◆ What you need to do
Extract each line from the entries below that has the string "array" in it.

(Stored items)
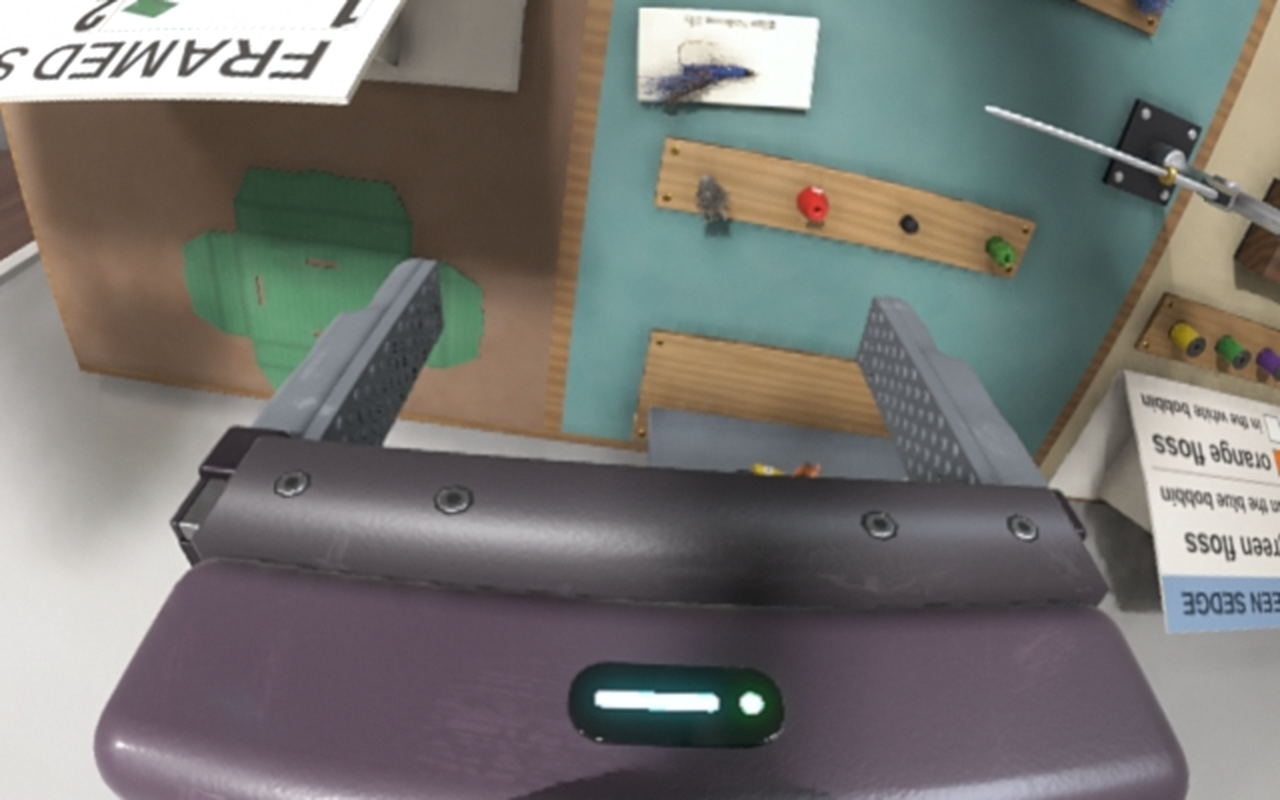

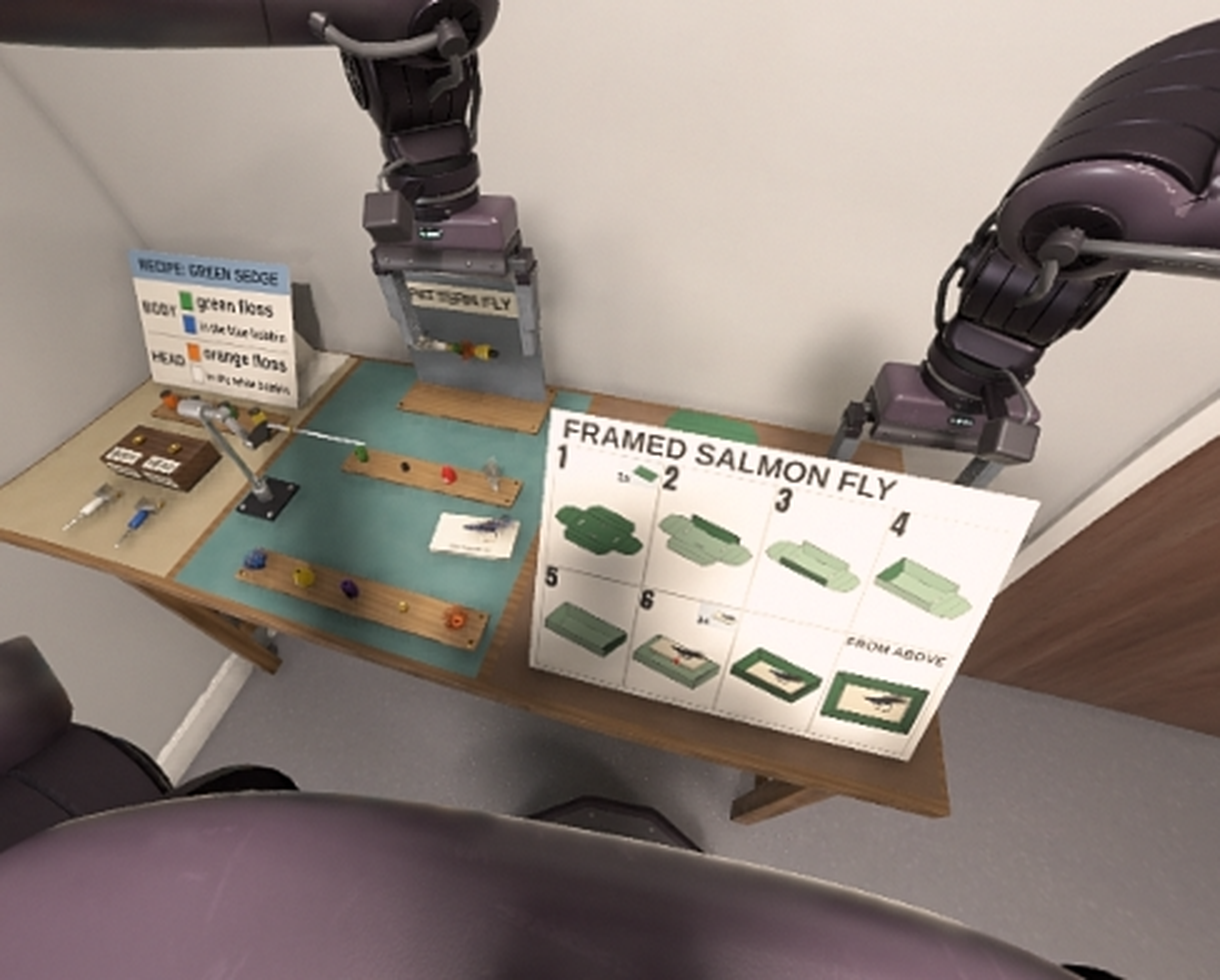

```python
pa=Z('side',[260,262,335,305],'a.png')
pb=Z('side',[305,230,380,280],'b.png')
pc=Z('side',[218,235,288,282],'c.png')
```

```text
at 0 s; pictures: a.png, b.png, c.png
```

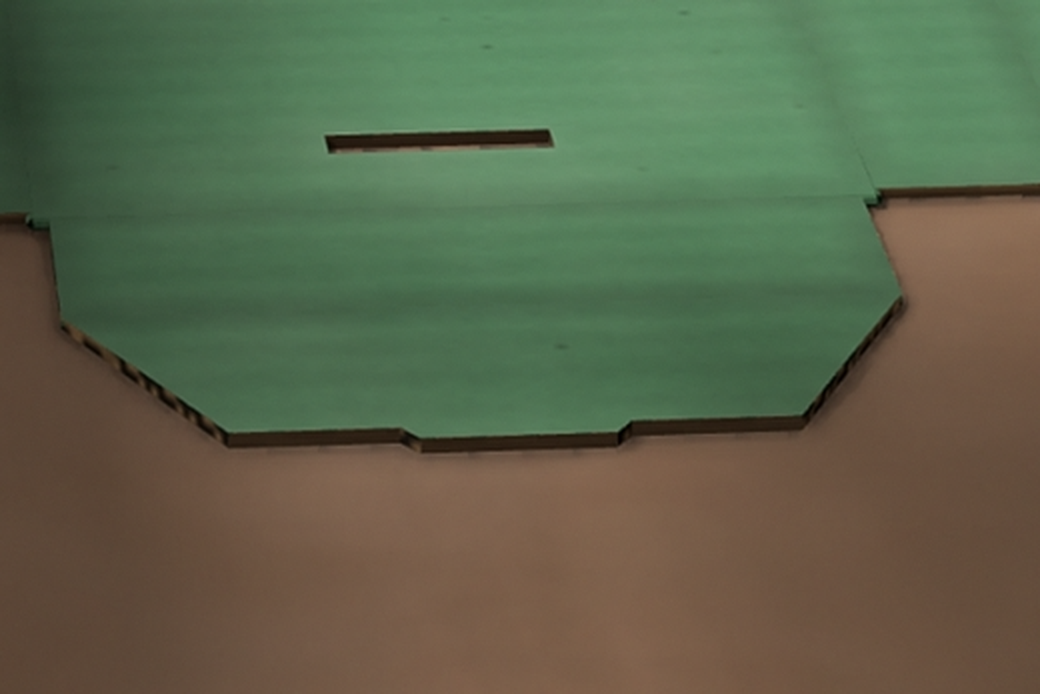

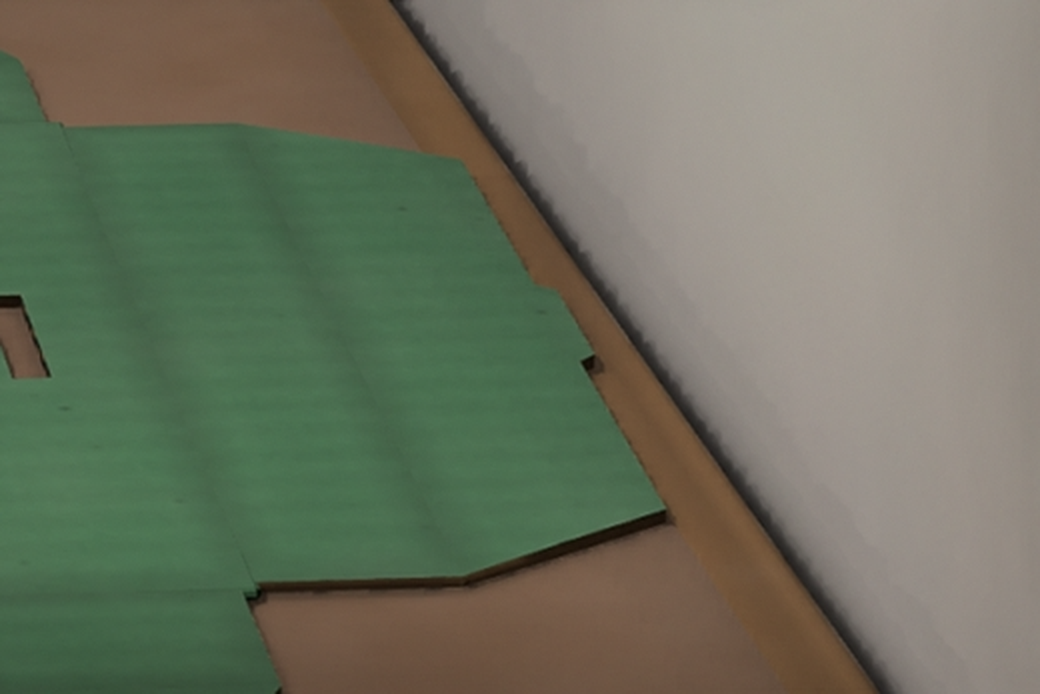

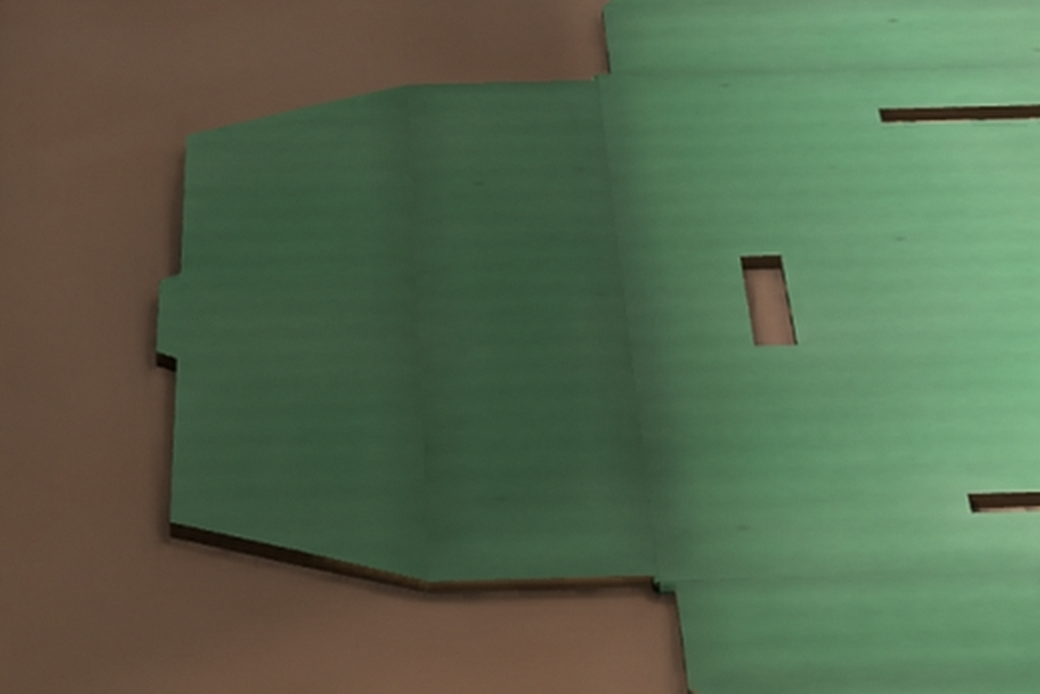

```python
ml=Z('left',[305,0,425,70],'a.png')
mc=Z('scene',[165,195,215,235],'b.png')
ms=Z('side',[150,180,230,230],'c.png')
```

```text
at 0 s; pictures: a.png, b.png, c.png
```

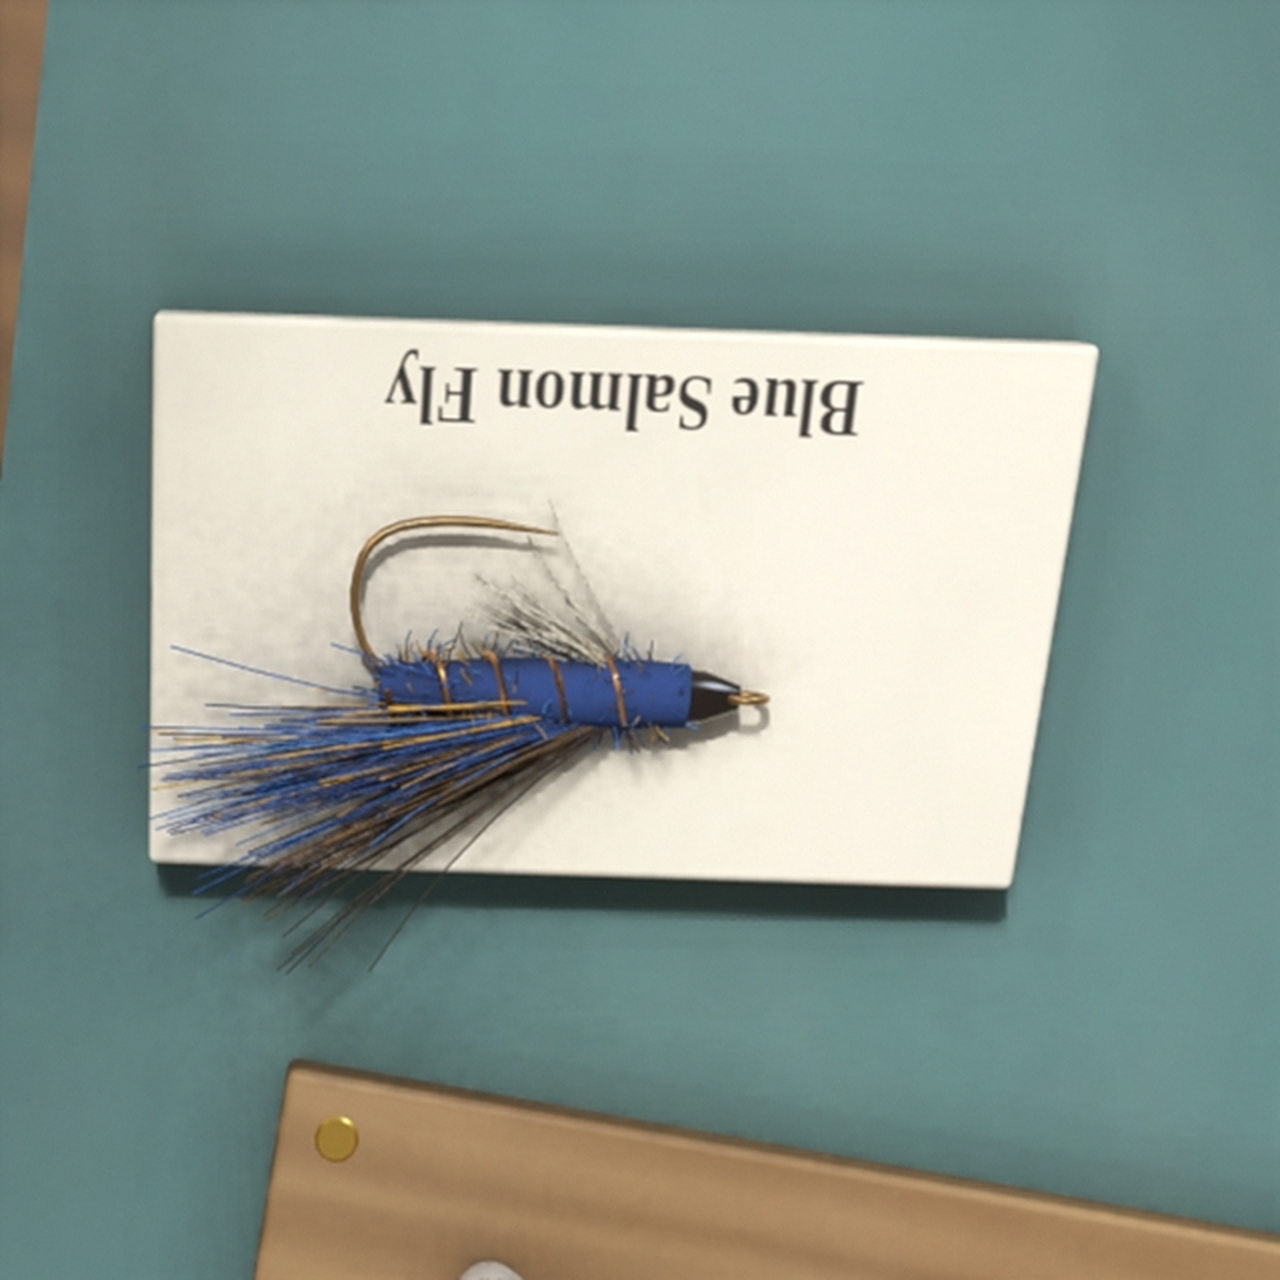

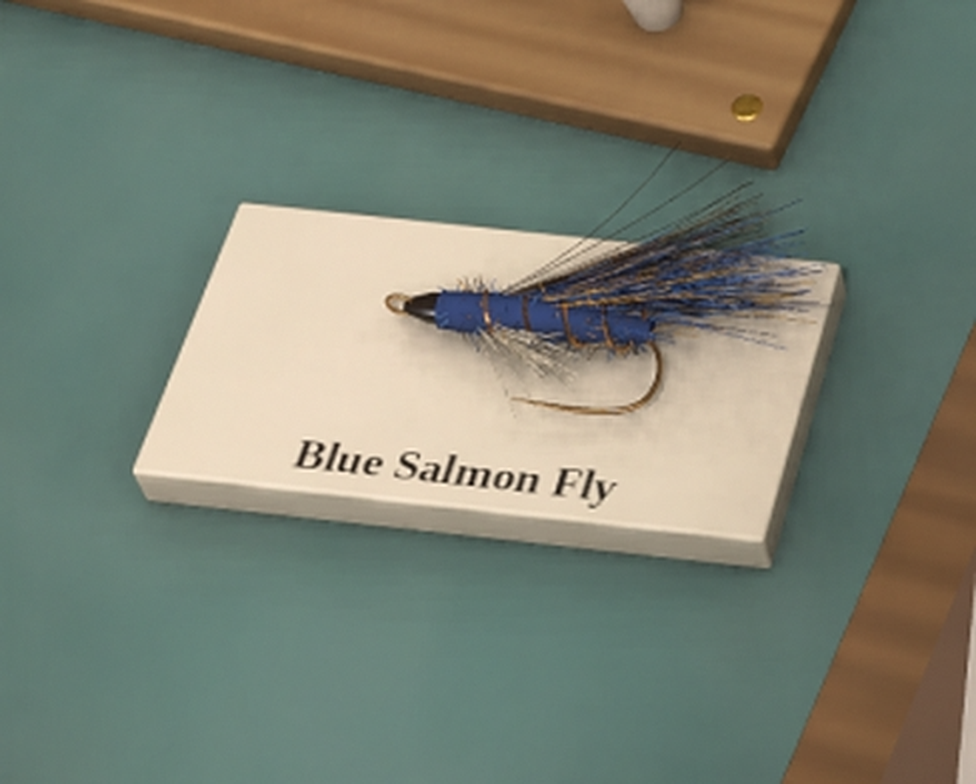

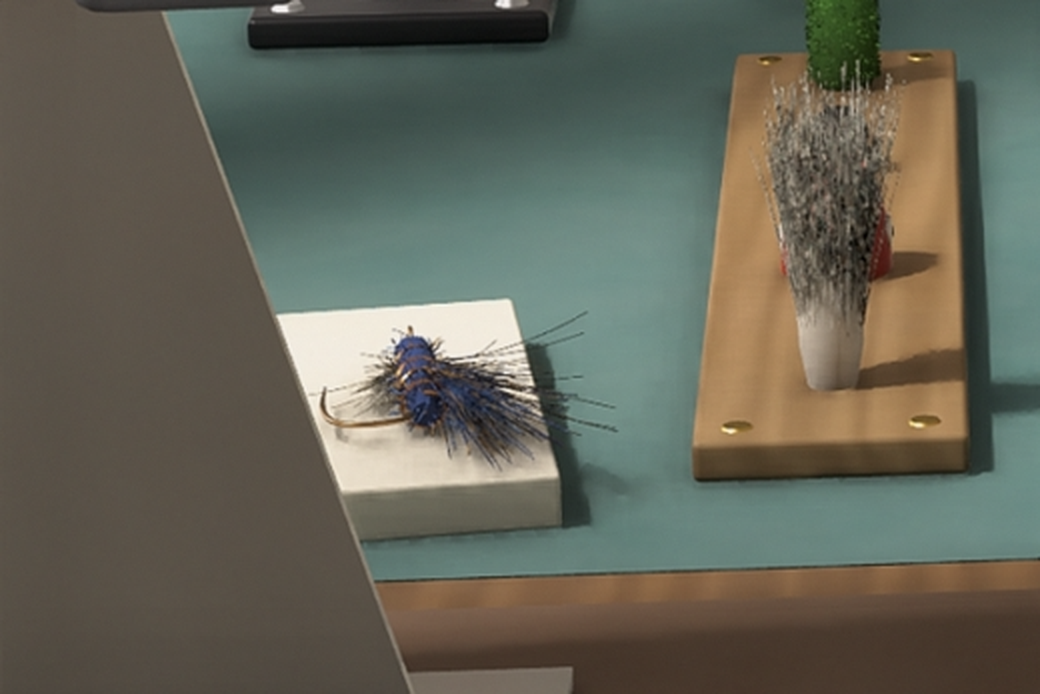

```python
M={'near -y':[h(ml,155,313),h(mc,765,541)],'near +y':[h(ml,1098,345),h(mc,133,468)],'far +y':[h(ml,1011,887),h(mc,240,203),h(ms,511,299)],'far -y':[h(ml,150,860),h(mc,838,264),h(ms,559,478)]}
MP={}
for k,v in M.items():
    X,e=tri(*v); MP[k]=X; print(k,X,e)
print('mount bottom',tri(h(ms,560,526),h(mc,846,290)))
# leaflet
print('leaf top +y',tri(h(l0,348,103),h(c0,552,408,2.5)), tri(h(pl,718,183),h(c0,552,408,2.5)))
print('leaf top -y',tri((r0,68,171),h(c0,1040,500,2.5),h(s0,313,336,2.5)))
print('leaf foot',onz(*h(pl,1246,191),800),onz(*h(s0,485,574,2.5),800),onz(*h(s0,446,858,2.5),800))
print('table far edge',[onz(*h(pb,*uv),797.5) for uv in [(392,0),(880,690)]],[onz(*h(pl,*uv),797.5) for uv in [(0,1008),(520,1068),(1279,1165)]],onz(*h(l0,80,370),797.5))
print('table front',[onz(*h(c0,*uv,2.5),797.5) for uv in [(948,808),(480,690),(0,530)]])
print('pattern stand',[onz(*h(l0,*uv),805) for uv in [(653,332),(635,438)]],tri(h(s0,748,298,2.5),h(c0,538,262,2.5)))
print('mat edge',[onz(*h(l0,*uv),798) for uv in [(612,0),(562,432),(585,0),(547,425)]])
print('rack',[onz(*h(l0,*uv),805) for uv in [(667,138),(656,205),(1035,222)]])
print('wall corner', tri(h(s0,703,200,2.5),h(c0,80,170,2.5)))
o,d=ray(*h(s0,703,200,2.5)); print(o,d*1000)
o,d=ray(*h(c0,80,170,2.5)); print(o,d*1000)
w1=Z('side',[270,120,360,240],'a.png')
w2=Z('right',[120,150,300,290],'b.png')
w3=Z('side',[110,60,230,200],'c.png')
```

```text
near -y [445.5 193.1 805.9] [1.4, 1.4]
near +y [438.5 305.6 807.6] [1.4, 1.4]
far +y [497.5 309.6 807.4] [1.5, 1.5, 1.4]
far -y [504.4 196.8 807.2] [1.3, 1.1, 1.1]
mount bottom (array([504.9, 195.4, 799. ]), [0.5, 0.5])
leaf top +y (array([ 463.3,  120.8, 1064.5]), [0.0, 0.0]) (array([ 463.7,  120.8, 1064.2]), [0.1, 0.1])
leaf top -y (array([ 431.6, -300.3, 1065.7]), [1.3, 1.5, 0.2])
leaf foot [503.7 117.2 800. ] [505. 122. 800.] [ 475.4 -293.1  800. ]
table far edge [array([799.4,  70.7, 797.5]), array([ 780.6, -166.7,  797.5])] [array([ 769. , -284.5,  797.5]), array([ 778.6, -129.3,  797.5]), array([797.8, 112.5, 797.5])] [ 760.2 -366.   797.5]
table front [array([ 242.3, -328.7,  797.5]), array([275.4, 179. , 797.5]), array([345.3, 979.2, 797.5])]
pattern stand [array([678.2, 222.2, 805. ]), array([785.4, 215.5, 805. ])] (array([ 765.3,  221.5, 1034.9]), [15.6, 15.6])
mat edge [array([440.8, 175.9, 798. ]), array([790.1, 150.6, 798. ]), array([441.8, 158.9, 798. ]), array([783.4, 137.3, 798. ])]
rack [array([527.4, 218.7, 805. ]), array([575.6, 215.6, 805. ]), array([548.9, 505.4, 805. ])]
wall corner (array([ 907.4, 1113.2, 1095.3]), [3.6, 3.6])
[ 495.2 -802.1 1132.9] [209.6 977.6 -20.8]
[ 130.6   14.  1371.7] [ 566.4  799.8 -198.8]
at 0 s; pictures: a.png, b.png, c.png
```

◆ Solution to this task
mount bottom (array([504.9, 195.4, 799. ]), [0.5, 0.5])
leaf top +y (array([ 463.3,  120.8, 1064.5]), [0.0, 0.0]) (array([ 463.7,  120.8, 1064.2]), [0.1, 0.1])
leaf top -y (array([ 431.6, -300.3, 1065.7]), [1.3, 1.5, 0.2])
table far edge [array([799.4,  70.7, 797.5]), array([ 780.6, -166.7,  797.5])] [array([ 769. , -284.5,  797.5]), array([ 778.6, -129.3,  797.5]), array([797.8, 112.5, 797.5])] [ 760.2 -366.   797.5]
table front [array([ 242.3, -328.7,  797.5]), array([275.4, 179. , 797.5]), array([345.3, 979.2, 797.5])]
pattern stand [array([678.2, 222.2, 805. ]), array([785.4, 215.5, 805. ])] (array([ 765.3,  221.5, 1034.9]), [15.6, 15.6])
mat edge [array([440.8, 175.9, 798. ]), array([790.1, 150.6, 798. ]), array([441.8, 158.9, 798. ]), array([783.4, 137.3, 798. ])]
rack [array([527.4, 218.7, 805. ]), array([575.6, 215.6, 805. ]), array([548.9, 505.4, 805. ])]
wall corner (array([ 907.4, 1113.2, 1095.3]), [3.6, 3.6])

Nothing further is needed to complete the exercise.